I risultati hanno mostrato che è probabile che le persone comuni seguano gli ordini impartiti da una figura autoritaria, fino al punto di uccidere un essere umano innocente. L’obbedienza all’autorità è semplicemente radicata in tutti noi, dal modo in cui siamo cresciuti da bambini.
9. Il falso consenso
In questo esperimento, i ricercatori hanno chiesto agli studenti universitari se sarebbero stati disposti a camminare per il campus per 30 minuti indossando un cartellone pubblicitario a forma di sandwich con il messaggio: “Mangia da Joe”. Dopodiché i ricercatori hanno chiesto agli studenti di stimare quante altre persone avrebbero accettato.

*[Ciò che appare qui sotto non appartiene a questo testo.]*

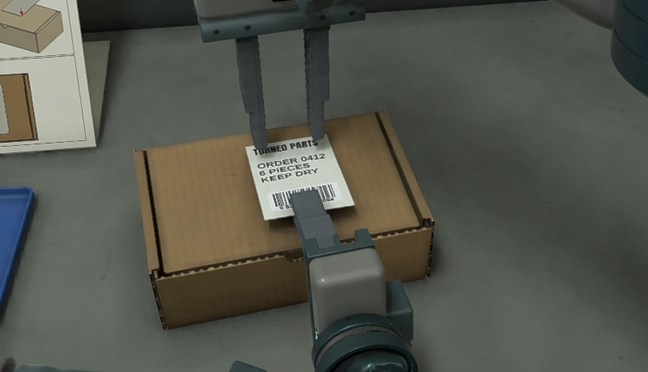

Gli studiosi hanno scoperto che coloro che hanno accettato di indossare il cartellone credevano che anche la maggior parte delle persone avrebbe accettato; mentre coloro che hanno rifiutato hanno pensato che anche la maggior parte delle persone avrebbe rifiutato. Quindi, indipendentemente dal fatto che accettassero o meno, i partecipanti erano fermamente convinti che la maggior parte delle persone avrebbe fatto la stessa scelta.
I risultati dimostrano quello che in psicologia è noto come effetto del falso consenso. Indipendentemente dalle nostre convinzioni, opzioni o comportamenti, tendiamo a credere che la maggior parte delle altre persone sia d’accordo con noi e agisca nel nostro stesso modo.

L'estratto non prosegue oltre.